Monash scientists build chip that generates, routes and reads light-based quantum signals in one device

Monash University researchers built a single chip that generates, steers, and reads light-based quantum data in one device. It runs at room temperature and encoded two images at once in tests.

Categorized in: AI News Science and Research
Published on: Jun 02, 2026
Monash scientists build chip that generates, routes and reads light-based quantum signals in one device

Monash researchers build light-powered chip that generates, steers, and reads quantum information

Scientists at Monash University have created a single chip that produces, directs, and converts light-based information in one integrated system. The device uses atomically thin materials and nanoscale structures to control a quantum property of light called the "valley" degree of freedom, enabling new ways to encode and process data.

The breakthrough, published in Nature Photonics, addresses a long-standing limitation in valleytronics research.

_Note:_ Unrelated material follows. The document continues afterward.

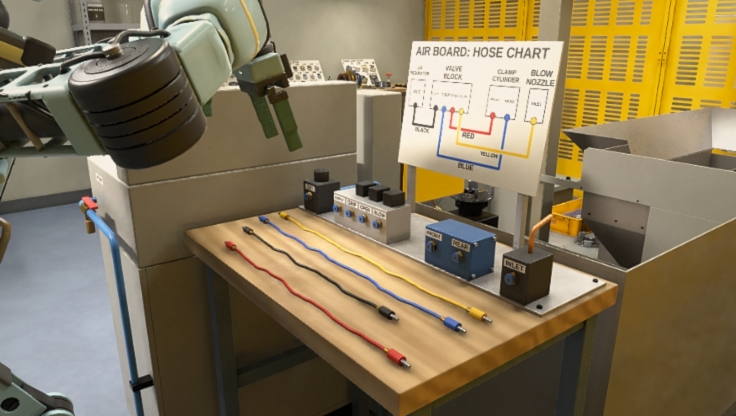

Until now, researchers could generate or detect valley-encoded signals separately, but not perform both operations-plus routing-within one device.

How the chip works

The device stacks ultra-thin materials just a few atoms thick with specially engineered nanostructures called metasurfaces. This combination lets researchers control light at extremely small scales without relying on direct material growth on photonic structures, which had posed technical obstacles.

The chip operates at room temperature, a significant advantage over many quantum systems that require extreme cooling. This makes the technology more practical for real-world deployment.

Demonstrated capabilities

Researchers tested the chip by encoding and processing two separate images simultaneously, showing it can handle multiple information streams at once. This capacity matters for future computing systems that need to process parallel data flows.

The device achieves high precision in creating, routing, and reading information encoded in valley states. Light-based processing offers massive bandwidth and lower energy consumption than traditional electrical approaches.

Potential applications

The technology could support faster computing, reduce energy use, and enable new methods for secure communications and advanced data processing. Applications span quantum computing, advanced imaging, and next-generation optical communication systems.

The international team included researchers from Monash University, Singapore University of Technology and Design, LMU Munich, and the University of Technology Sydney. The collaboration combined expertise across nanophotonics, two-dimensional materials, and optoelectronics.